Son cul bougeait au rythme de mes poussées. Ses fesses molles se marquaient sous mes mains, et je les serrais pour garder mon équilibre tandis que je la défonçais, d’abord lentement, puis plus vite, jusqu’à ce que le matelas grince sous nos mouvements. Marisol s’est davantage penchée, enfouissant le visage dans l’oreiller, et a commencé à remuer le bassin pour mieux me recevoir. Chaque fois que j’allais jusqu’au fond, je l’entendais haleter et lâcher un juron entre ses dents.
— Balance-moi ton foutre quand tu vas jouir, a-t-elle murmuré sans relever la tête.
Elle m’a complètement possédé. Pas à cause de la phrase, mais de la façon dont elle l’avait dite : sans honte, sans fioritures, en demandant exactement ce qu’elle voulait. Je lui ai répondu par une nouvelle poussée plus dure, sentant l’orgasme monter depuis la base de mon ventre et me serrer les couilles avec une urgence insupportable. J’ai joui en elle dans un grognement étouffé, en enfonçant mes hanches tandis que ma bite palpitait et déversait en elle des vagues brûlantes de sperme, sans s’arrêter, jusqu’à être vidé et tremblant sur son dos.
Elle a continué à bouger une seconde de plus, me pompant avec son corps, puis s’est laissée tomber sur le matelas dans un rire fatigué et satisfait.
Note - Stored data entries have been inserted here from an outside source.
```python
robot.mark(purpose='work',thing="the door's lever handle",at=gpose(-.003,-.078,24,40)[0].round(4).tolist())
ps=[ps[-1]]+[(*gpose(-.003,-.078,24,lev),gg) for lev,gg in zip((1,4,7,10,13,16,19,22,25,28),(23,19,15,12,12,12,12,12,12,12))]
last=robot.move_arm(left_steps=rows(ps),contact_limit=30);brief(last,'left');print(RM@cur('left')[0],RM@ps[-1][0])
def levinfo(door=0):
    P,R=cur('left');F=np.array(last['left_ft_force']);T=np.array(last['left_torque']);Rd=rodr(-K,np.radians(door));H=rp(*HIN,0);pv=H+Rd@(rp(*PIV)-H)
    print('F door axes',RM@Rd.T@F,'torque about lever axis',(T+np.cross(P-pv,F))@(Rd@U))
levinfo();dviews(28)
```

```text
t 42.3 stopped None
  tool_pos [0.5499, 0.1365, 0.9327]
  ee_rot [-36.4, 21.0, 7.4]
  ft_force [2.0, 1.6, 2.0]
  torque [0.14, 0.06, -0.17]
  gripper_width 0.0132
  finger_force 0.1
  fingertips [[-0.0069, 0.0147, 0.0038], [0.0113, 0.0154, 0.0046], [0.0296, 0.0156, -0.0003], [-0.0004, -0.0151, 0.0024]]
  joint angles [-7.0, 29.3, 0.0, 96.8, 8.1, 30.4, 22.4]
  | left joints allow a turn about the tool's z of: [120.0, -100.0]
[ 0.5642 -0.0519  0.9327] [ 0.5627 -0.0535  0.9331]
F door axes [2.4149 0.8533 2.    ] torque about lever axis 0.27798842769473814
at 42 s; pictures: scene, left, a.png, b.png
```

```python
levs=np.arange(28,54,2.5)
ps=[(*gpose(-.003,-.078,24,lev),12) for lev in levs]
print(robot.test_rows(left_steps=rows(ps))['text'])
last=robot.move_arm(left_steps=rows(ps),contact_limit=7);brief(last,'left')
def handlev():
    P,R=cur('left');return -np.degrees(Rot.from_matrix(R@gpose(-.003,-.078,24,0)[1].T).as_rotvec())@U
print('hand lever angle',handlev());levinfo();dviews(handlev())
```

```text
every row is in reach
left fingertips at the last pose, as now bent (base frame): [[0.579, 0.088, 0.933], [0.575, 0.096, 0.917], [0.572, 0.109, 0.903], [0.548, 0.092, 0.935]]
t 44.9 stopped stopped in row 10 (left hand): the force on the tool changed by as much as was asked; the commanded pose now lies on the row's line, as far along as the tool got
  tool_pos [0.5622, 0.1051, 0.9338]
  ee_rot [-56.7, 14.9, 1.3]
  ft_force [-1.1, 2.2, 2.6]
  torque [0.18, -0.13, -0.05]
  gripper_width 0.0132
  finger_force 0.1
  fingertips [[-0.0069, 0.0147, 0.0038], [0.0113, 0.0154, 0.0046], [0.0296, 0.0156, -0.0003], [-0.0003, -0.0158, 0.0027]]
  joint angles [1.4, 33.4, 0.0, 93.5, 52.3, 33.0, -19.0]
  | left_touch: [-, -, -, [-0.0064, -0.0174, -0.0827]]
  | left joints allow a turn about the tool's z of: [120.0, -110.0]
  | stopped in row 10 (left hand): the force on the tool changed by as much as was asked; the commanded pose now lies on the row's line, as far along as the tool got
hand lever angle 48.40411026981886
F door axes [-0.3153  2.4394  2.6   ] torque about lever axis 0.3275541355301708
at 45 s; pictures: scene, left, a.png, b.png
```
Je me suis retiré lentement, respirant comme si je venais de courir un marathon, la poitrine collée à la sienne et les doigts toujours agrippés à ses hanches.
Quelques minutes s’étaient écoulées quand le téléphone a sonné.
Pas le mien. Le sien.
Nous l’avons ignoré. Il a continué à sonner. Elle a ouvert les yeux.
— C’est ma mère, dit-elle. Je dois répondre.
Elle s’est éloignée de moi. Elle a répondu. À la conversation, j’ai compris qu’on l’attendait, qu’elle avait oublié de prévenir qu’elle rentrerait tard. Elle s’est excusée, a raccroché et m’a regardé avec une expression à mi-chemin entre la culpabilité et l’amusement.
— Je dois partir, dit-elle.
— Je sais, ai-je répondu.
Nous nous sommes habillés en silence. Je l’ai accompagnée jusqu’au coin de la rue et l’ai regardée monter dans le bus. Je suis rentré chez moi à pied. Je n’ai pas éjaculé. Nous n’avons pas fini comme l’un ou l’autre aurait voulu. Mais tandis que les lumières de la rue éclairaient mon visage, je n’ai ressenti ni frustration ni colère.
J’ai senti que quelque chose avait changé. Que j’avais changé.
Le reste est venu plus tard, avec davantage de temps et sans interruptions. Mais cette partie de l’histoire en est déjà une autre.